"Look here!" said he in a tone which would have been perfect if we had been acting a costermonger and his wife. "Are you going to make Clinton the Prince or not?"

"I am not," said I, nursing my elbow, which was cut by a nail on the cask. "I am not going to do anything whatever for Mr. Clinton, and I ought to be cured of working for you."

"You have lost an opening to make peace," said an inner voice. "You've given the yielding plan a fair trial, and it has failed," said self-justification—the swiftest pleader I know. "There are some people, with self-satisfied, arbitrary tempers, upon whom gentleness is worse than wasted, because it misleads them.

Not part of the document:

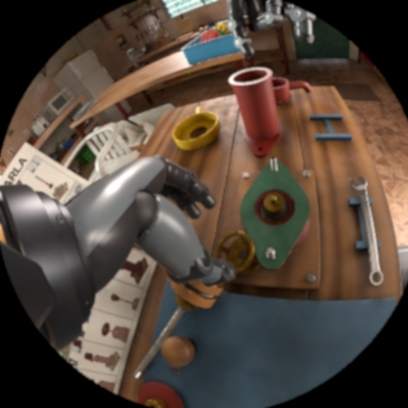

They have that remnant of savage notions which drives them to mistake generosity for weakness. The only way to convince them is to hit them harder than they hit you. And it is the kindest plan for everybody concerned."

I am bound to say—though it rather confuses some of my ideas—that experience has convinced me that this last statement is not without truth. But I am also bound to say that it was not really applicable to Philip. He is not as generous as Alice, but I had no good reason to believe that kindly concession would be wasted on him.

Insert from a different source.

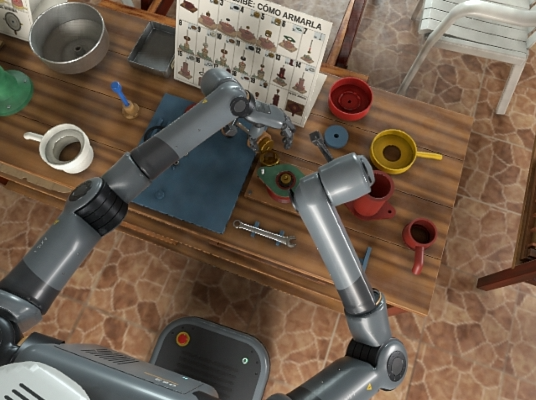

When I had flung my last defiance, Philip replied in violent words of a kind which girls in our class of life do not (happily!) use, even in a rage. They were partly drowned by the clatter with which he dragged his big box across the floor, and filled it with properties of all kinds, from the Dragon to the foot-light reflectors.

"I am going by the 4.15 to the town," said he, as he pulled the box out towards his own room. "You need not wait for either Clinton or me. Pray 'ring up' punctually!"

At this moment—having fully realized the downfall of the theatricals—Bobby burst into a howl of weeping. Alice scolded him for crying, and Charles reproached her for scolding him, on the score that her antipathy to Mr. Clinton had driven Philip to this extreme point of insult and ill-temper.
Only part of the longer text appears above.